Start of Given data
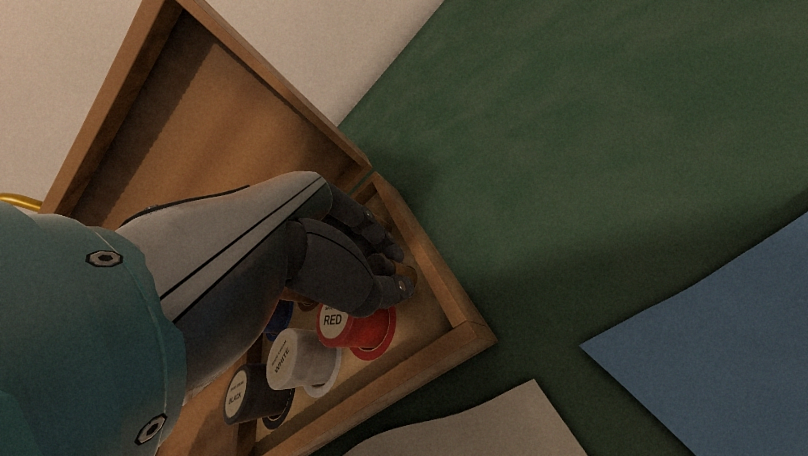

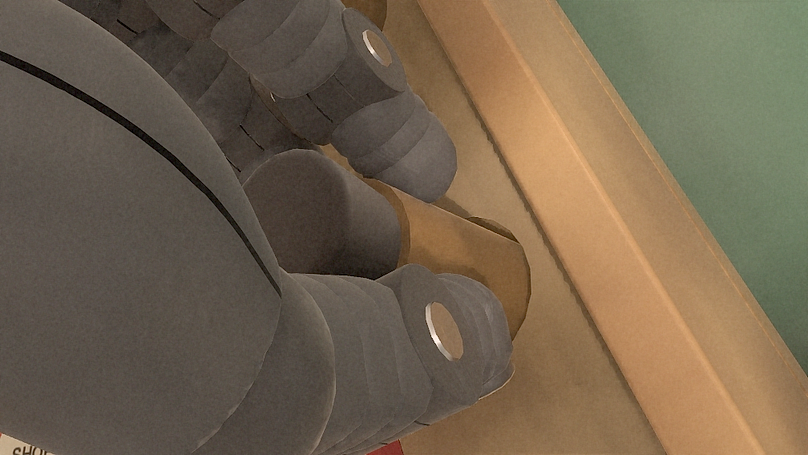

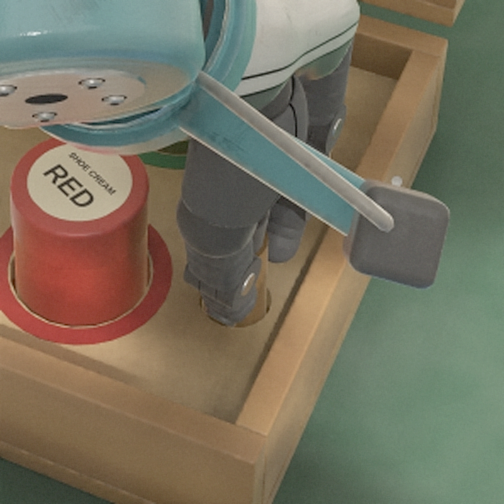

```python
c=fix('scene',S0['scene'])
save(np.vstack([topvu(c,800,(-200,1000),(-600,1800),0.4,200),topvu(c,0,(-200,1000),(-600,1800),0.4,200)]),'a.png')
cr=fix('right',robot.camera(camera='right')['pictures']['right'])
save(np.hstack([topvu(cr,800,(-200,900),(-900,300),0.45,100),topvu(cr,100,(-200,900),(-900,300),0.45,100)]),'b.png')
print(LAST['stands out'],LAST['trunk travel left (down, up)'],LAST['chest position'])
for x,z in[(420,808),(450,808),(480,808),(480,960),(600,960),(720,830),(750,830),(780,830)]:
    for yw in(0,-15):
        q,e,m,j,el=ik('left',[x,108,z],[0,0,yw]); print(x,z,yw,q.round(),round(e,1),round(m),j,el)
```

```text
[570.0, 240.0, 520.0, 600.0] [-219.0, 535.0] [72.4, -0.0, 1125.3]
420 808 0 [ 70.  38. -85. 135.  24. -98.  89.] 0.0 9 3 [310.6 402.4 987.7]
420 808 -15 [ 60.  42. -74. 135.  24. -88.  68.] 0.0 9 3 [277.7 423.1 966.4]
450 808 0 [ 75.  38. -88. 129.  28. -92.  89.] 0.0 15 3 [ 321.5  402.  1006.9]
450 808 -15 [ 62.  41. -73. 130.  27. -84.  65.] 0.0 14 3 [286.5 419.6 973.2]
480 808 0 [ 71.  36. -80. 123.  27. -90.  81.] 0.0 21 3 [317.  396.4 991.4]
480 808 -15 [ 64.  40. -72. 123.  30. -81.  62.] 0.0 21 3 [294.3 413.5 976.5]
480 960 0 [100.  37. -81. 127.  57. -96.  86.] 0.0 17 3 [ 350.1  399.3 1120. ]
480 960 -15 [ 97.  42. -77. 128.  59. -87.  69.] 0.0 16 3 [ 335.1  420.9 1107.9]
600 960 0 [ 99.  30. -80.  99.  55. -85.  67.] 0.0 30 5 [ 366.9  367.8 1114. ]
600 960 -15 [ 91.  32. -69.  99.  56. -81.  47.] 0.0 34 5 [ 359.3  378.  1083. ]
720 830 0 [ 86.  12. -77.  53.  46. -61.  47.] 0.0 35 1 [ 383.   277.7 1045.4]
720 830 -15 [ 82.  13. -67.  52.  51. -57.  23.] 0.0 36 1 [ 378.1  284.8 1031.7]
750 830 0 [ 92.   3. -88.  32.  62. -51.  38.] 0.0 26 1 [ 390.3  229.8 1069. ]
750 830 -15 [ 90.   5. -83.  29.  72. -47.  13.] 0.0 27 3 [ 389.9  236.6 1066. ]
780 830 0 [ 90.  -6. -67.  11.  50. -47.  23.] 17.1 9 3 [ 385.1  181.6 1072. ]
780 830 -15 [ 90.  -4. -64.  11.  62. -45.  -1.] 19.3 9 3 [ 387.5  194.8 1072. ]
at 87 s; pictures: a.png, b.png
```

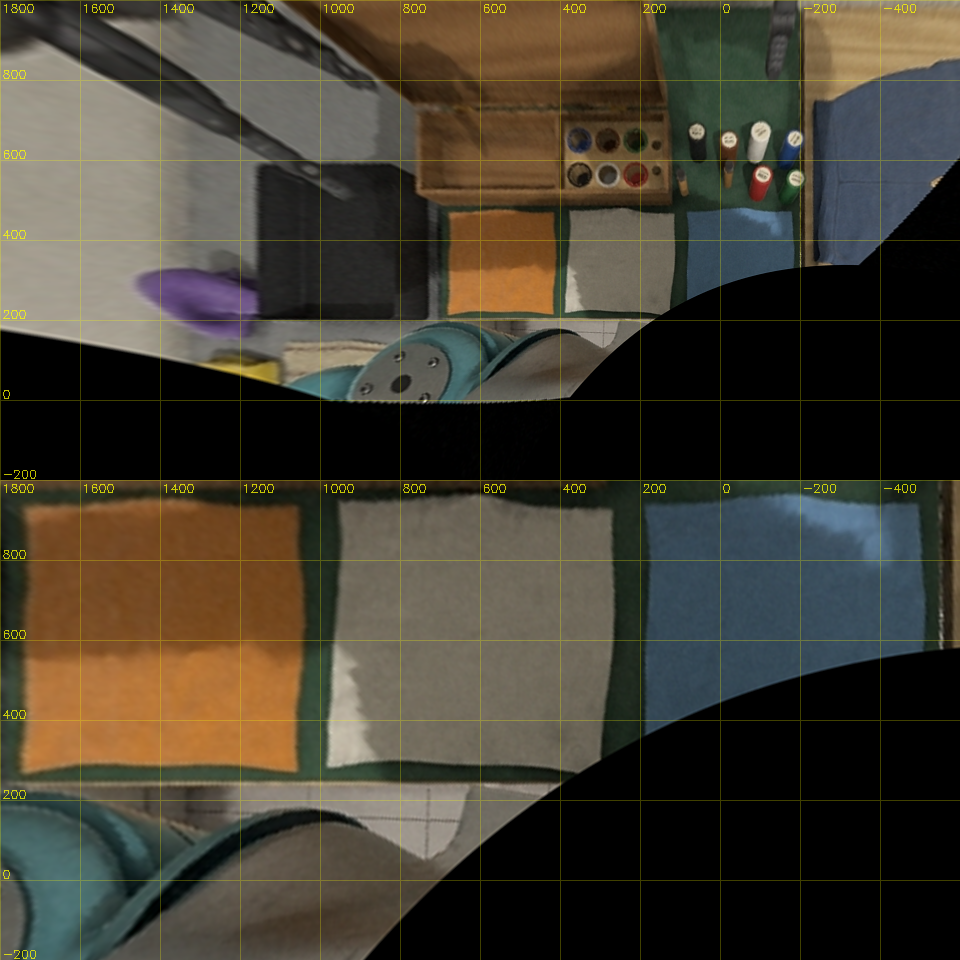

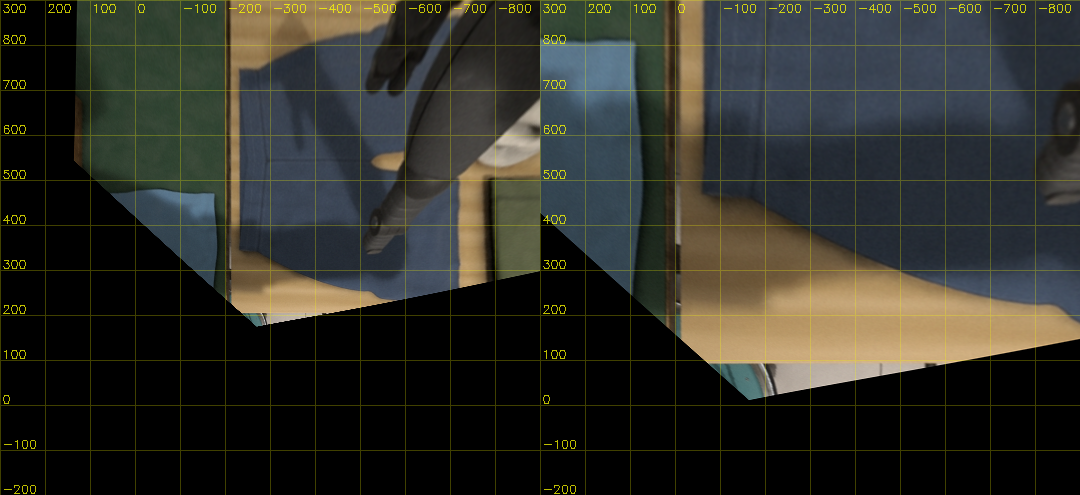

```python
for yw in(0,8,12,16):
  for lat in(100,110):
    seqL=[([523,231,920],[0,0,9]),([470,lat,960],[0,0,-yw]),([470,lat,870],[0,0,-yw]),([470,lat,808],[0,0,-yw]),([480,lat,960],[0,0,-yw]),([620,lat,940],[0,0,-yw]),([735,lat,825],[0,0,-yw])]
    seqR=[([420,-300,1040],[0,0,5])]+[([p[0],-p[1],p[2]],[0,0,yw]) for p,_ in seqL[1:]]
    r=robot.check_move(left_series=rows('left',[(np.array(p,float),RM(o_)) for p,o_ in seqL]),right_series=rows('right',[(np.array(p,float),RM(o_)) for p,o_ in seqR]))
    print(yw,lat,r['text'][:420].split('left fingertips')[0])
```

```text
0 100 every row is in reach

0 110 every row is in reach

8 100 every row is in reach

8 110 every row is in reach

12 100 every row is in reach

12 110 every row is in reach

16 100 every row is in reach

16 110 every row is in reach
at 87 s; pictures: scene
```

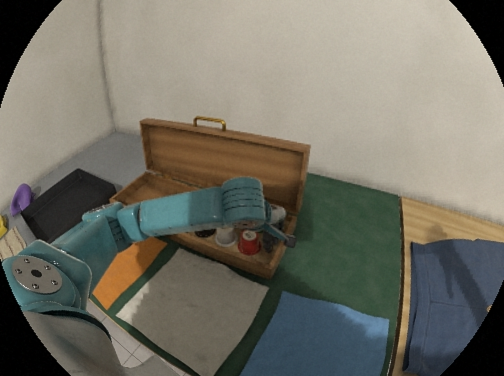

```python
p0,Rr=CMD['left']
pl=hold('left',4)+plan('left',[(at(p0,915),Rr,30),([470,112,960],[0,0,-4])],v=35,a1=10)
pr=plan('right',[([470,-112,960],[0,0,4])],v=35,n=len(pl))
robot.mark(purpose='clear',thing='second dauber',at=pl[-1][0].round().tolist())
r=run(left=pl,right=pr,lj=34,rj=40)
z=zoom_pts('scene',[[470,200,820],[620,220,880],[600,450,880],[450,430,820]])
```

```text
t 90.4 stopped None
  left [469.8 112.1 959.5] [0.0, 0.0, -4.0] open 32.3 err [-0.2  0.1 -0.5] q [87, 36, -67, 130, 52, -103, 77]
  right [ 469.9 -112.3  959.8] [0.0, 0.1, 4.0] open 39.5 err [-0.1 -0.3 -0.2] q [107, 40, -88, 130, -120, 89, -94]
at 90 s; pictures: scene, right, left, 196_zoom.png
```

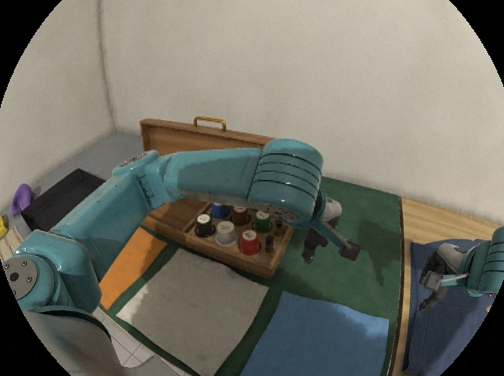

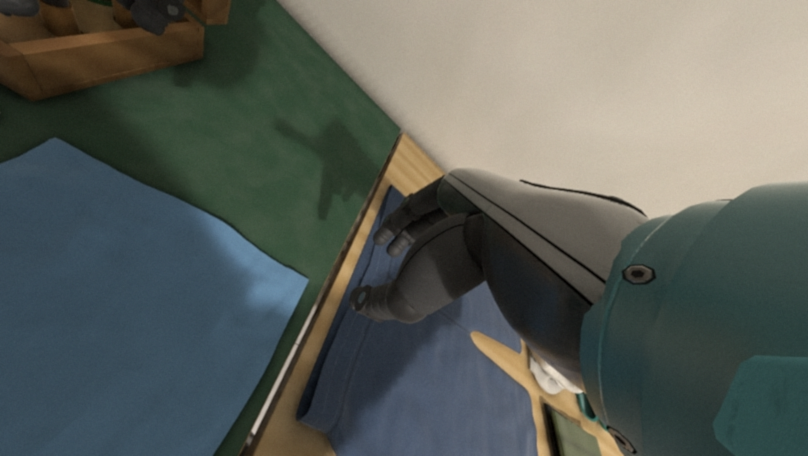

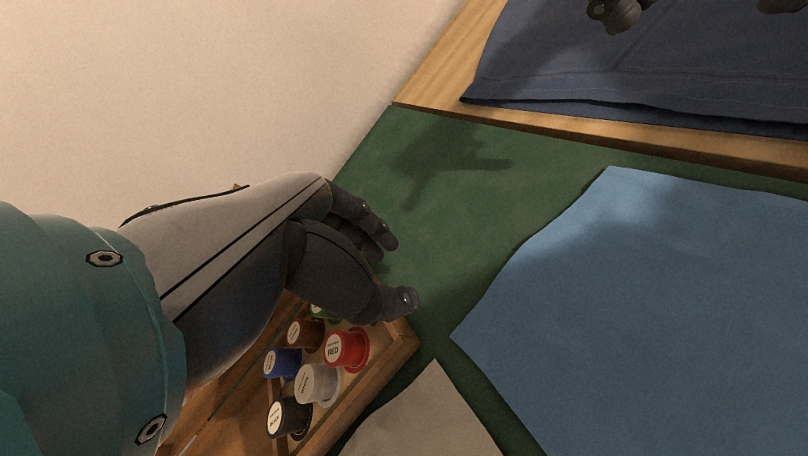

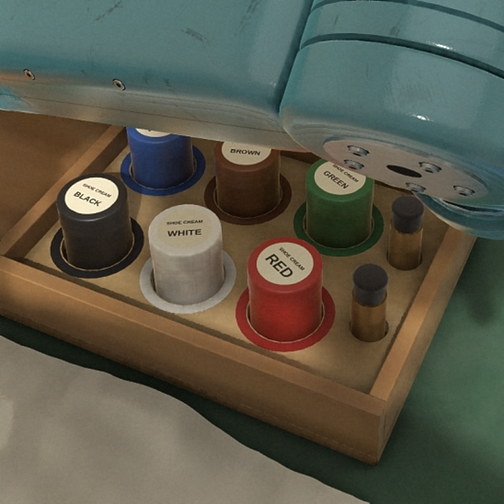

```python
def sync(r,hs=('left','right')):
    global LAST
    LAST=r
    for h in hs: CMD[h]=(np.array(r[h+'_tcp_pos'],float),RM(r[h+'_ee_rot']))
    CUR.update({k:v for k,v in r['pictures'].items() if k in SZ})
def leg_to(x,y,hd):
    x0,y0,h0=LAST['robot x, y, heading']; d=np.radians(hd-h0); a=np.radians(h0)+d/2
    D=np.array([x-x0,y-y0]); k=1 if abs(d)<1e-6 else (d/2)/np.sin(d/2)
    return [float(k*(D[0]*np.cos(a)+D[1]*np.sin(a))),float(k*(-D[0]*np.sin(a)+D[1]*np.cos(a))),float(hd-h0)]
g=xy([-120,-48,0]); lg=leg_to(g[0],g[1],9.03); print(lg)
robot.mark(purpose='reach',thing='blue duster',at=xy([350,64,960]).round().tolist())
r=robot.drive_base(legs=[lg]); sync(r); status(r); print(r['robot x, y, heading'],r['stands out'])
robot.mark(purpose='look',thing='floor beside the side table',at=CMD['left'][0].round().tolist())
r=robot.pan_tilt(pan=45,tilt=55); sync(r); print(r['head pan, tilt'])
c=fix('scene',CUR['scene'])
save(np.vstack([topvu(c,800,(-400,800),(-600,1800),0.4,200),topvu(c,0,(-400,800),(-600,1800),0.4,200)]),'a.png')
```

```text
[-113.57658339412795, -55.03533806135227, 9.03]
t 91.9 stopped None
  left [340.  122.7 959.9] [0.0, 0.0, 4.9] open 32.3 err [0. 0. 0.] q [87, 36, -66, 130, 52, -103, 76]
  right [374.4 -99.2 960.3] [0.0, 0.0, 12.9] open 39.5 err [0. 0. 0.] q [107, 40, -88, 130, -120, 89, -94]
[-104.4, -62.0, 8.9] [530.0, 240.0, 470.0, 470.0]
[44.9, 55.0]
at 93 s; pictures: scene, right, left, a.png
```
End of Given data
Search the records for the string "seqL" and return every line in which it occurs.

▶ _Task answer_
    seqL=[([523,231,920],[0,0,9]),([470,lat,960],[0,0,-yw]),([470,lat,870],[0,0,-yw]),([470,lat,808],[0,0,-yw]),([480,lat,960],[0,0,-yw]),([620,lat,940],[0,0,-yw]),([735,lat,825],[0,0,-yw])]
    seqR=[([420,-300,1040],[0,0,5])]+[([p[0],-p[1],p[2]],[0,0,yw]) for p,_ in seqL[1:]]
    r=robot.check_move(left_series=rows('left',[(np.array(p,float),RM(o_)) for p,o_ in seqL]),right_series=rows('right',[(np.array(p,float),RM(o_)) for p,o_ in seqR]))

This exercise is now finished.